‘To Kill A Mockingbird’ author Harper Lee to publish second novel
The new novel Go Set a Watchman Harper Lee’s first for 55 years, shows Scout as an adult woman and, in the author’s eyes, is “a pretty decent effort.”
It could be the most surprising follow-up in publishing history. Harper Lee, who authored To Kill a Mockingbird before going silent for 55 years, is about to explain what happened next.
The literary community was taken aback when 88-year-old Lee revealed that her second book which will revisit Scout and Atticus Finch, will be published this summer.
In a modest manner she also called it “a pretty decent effort.”
Go Set a Watchman takes place 20 years after To Kill a Mockingbird, during the Civil Rights period, when the idealistic Scout has grown up. Her lawyer father and his is still alive. So she comes to their hometown of Maycomb Alabama to see him.
It turns out that Lee did not write the book, despite having more than 50 years to do so.
Go Set a Watchman was written before To Kill a Mockingbird. It was written by her as the first Scout narrative in the 1950s. However, Lee’s editor saw the character’s childhood flashbacks and convinced her to write about a young Scout instead.
The Go Set a Watchman manuscript was set aside by Lee, who thought it was lost until recently when she was “surprised and delighted” to hear it had been located.
After being released in July 1960, To Kill A Mockingbird received the Pulitzer Prize, and Gregory Peck’s performance in the 1962 film adaptation earned him an Oscar. Lee went on to become the most well-known literary one-hit wonder in history after that.

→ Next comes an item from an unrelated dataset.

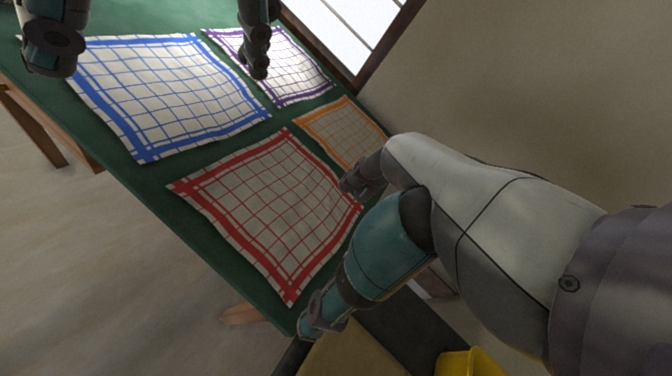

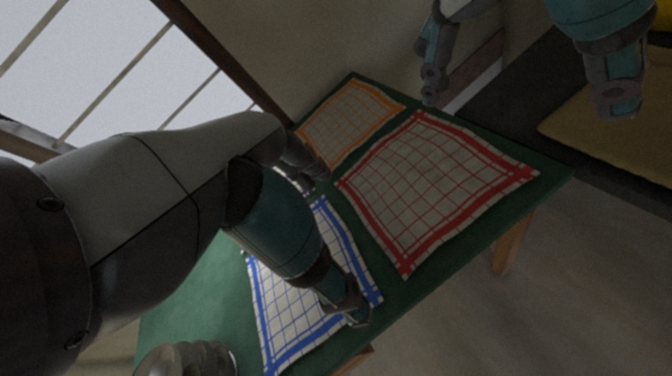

Although she was never a strangely reclusive person in the style of her contemporary, J.D. Salinger, she has spent the intervening years protecting her privacy.
She occasionally appeared in public and praised the virtues of classic literature in an open letter to Oprah Winfrey that she penned in 2006.
“Even though everyone around me seems to have a laptop, a phone, an iPod, and empty minds, I continue to walk around with books in an abundant society.” I don’t need instant information. I like to go through library stacks because I recall what I’ve worked hard to study,” the writer stated.
“Can you imagine curling up in bed to read a computer?” she inquired. Furthermore, “some things belong on soft pages, not cold metal.”
A two million copy first print run of the 304-page book is planned for publication.
“In the mid-1950s, I completed a novel called Go Set a Watchman,” Lee stated in a statement made public by her publisher.
“It features the character known as Scout as an adult woman, and I thought it a pretty decent effort.
“My editor convinced me to write a novel (which eventually became To Kill a Mockingbird) from the perspective of the young Scout after she was moved by the memories of Scout’s early years.
Since I was a novice writer, I followed instructions. When my great friend and lawyer Tonja Carter found the original book, I was astonished and happy since I had no idea it had survived.
“I discussed it with a few trusted individuals after giving it a lot of consideration and hesitation, and I was happy to hear that they believed it should be published. The fact that this will finally be published after all these years humbles and astounds me.”
According to the publisher, Carter discovered the manuscript “at a secure location where it had been affixed to an original typescript of To Kill A Mockingbird.”
The trial that was the focus of the first narrative has left a mark on both the father and the daughter, according to a note on the storyline of the current book.
As she tries to comprehend her father’s perspective on society and her own sentiments about the town where she was born and raised, Scout “returns to Maycomb and is forced to grapple with issues both personal and political.”
Harper’s Jonathan Burnham, who represents Lee, remarked, “This is a remarkable literary event.”The many readers and admirers of To Kill a Mockingbird have received an incredible gift with the discovery of Go Set a Watchman, which was undiscovered until recently.
A father and daughter’s relationship and the 1950s racial tensions in a small Alabama town are the subjects of this gripping and ultimately poignant story.